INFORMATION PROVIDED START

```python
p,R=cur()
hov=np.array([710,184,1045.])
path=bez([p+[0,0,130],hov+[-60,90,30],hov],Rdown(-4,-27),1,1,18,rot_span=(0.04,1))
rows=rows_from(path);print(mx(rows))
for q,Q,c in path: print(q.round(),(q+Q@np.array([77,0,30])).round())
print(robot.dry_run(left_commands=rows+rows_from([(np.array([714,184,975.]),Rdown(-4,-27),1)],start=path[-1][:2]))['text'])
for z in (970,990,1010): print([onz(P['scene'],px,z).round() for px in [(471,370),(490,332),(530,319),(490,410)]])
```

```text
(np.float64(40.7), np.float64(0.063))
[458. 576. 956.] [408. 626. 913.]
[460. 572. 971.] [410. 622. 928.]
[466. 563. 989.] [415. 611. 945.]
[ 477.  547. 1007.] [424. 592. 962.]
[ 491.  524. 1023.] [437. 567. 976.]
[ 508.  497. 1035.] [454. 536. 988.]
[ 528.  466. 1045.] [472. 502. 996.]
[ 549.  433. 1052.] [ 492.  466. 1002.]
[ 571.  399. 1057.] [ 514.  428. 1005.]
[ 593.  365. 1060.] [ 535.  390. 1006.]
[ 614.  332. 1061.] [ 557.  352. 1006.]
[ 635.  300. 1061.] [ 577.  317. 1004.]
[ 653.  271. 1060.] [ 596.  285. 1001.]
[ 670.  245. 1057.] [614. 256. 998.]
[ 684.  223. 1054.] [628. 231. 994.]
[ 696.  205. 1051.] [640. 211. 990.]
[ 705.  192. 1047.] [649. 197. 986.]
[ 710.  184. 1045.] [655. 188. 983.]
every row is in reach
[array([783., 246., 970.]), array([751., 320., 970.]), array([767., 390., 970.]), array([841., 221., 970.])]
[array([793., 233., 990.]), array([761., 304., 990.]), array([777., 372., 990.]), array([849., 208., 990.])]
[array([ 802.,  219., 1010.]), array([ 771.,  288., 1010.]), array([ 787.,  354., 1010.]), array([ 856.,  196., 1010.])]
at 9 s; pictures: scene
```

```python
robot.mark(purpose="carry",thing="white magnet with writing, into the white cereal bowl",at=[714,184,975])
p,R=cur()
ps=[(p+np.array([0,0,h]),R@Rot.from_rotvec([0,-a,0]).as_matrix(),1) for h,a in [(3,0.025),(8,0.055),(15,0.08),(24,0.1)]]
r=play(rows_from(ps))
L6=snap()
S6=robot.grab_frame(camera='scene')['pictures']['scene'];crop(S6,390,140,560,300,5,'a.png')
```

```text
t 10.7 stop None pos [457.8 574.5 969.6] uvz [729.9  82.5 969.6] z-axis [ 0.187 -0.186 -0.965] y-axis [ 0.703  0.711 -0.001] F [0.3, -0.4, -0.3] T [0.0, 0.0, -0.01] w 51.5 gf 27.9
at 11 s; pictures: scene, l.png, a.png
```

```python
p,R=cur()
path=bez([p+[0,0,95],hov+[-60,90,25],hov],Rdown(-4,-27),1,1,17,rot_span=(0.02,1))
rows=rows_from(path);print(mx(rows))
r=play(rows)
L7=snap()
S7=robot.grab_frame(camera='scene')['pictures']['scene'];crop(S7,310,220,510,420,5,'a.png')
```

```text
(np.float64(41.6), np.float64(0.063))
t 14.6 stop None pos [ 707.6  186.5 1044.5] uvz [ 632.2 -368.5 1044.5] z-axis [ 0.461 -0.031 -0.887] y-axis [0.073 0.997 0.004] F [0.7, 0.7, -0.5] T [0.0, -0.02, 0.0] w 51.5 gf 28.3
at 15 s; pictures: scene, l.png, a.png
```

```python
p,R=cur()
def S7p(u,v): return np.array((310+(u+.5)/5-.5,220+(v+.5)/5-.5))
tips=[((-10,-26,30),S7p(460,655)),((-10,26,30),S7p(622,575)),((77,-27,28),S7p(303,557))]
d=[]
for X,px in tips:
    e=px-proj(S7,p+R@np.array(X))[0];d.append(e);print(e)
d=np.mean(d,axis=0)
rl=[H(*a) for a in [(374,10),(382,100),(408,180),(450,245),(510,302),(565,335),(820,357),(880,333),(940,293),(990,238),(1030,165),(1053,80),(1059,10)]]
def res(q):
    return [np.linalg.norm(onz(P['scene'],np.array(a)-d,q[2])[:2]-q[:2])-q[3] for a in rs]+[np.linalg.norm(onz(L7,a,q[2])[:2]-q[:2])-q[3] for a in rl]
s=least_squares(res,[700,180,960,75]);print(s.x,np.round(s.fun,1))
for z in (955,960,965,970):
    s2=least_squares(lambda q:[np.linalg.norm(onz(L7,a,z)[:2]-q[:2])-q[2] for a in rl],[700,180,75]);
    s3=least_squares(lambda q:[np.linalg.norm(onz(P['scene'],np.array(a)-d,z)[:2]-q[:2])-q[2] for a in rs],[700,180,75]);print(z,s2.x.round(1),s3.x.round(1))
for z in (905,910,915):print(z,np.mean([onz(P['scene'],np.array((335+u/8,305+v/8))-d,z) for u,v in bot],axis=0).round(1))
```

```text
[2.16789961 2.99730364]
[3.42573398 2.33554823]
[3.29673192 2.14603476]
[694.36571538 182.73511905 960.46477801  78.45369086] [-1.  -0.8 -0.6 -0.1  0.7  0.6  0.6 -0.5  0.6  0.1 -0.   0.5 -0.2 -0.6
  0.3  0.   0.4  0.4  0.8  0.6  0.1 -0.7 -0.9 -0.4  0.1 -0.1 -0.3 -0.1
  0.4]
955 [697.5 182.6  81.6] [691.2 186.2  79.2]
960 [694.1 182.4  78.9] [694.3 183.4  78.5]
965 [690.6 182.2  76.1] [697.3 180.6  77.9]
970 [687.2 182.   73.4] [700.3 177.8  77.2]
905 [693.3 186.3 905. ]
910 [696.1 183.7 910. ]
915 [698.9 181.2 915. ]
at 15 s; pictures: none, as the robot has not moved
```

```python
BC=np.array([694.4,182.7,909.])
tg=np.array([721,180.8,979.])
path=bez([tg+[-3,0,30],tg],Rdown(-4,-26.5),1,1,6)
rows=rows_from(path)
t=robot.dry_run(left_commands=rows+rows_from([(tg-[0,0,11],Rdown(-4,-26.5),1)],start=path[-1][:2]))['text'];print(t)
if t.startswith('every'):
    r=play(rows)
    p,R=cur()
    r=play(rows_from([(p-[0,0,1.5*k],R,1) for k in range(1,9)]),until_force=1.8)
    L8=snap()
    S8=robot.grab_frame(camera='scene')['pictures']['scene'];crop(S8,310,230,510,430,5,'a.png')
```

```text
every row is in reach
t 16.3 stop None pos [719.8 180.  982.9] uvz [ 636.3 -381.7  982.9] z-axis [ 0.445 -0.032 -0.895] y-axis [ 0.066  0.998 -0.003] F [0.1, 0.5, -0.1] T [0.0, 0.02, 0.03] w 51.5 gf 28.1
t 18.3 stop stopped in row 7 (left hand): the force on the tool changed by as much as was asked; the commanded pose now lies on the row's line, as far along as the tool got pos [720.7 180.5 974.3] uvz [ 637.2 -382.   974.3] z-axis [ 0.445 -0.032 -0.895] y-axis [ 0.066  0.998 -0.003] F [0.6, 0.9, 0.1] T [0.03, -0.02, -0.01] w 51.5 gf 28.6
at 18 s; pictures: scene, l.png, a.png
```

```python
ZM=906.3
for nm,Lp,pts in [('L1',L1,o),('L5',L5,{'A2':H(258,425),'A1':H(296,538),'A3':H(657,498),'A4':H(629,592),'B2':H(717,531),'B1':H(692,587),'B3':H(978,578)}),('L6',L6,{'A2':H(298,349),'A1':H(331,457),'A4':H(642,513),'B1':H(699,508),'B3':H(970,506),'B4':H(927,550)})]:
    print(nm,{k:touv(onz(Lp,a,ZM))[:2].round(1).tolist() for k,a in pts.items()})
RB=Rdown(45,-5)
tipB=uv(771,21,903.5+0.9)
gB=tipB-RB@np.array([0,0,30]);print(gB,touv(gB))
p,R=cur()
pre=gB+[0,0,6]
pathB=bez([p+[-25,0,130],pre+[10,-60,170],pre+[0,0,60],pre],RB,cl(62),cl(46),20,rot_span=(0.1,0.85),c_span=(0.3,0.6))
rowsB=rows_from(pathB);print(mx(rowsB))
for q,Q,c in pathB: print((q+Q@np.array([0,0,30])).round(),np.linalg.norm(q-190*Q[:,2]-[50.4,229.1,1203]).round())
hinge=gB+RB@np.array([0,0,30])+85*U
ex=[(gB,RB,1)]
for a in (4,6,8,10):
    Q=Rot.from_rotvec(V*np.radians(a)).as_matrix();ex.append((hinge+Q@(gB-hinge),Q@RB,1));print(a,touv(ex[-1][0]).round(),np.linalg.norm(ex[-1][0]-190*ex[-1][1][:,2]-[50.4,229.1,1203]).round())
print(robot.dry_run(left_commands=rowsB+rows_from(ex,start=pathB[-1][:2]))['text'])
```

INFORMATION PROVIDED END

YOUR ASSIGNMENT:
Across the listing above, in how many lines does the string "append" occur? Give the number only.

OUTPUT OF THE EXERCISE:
2